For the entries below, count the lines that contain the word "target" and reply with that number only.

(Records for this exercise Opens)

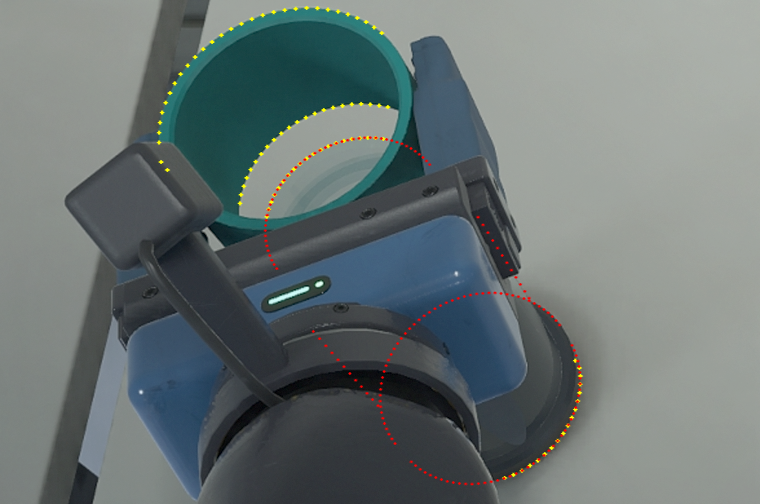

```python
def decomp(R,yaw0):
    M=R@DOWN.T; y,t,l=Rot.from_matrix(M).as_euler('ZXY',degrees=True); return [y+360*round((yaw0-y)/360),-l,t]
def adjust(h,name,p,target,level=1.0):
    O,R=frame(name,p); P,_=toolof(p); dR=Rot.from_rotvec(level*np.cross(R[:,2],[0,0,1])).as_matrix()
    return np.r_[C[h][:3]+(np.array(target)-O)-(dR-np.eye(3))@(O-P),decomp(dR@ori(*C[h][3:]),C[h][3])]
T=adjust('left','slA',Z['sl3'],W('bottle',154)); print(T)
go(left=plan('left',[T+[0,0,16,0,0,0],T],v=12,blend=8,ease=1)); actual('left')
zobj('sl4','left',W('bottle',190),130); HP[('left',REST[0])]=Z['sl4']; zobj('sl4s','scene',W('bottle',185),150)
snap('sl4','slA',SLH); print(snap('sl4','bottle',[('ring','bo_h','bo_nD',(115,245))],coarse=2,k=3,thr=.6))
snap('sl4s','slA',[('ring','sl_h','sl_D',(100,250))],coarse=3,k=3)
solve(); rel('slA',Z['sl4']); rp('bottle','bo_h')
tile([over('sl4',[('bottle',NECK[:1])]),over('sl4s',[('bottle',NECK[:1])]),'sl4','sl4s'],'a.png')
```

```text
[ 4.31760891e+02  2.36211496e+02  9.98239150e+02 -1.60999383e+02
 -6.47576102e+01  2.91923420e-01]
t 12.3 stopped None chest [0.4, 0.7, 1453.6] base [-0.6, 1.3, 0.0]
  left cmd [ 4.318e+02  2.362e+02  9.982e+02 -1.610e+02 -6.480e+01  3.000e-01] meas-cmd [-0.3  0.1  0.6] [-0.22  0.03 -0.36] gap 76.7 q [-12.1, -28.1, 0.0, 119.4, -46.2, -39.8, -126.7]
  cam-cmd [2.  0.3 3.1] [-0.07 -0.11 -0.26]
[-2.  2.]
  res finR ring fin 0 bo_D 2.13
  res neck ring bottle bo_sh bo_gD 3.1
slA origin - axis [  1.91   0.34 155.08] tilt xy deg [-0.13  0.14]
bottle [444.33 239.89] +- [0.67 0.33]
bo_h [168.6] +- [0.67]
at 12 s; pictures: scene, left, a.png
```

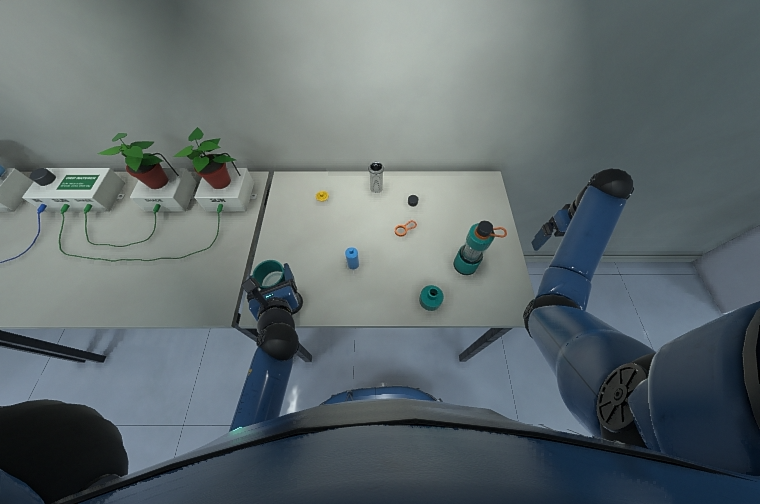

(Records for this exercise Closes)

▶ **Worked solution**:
2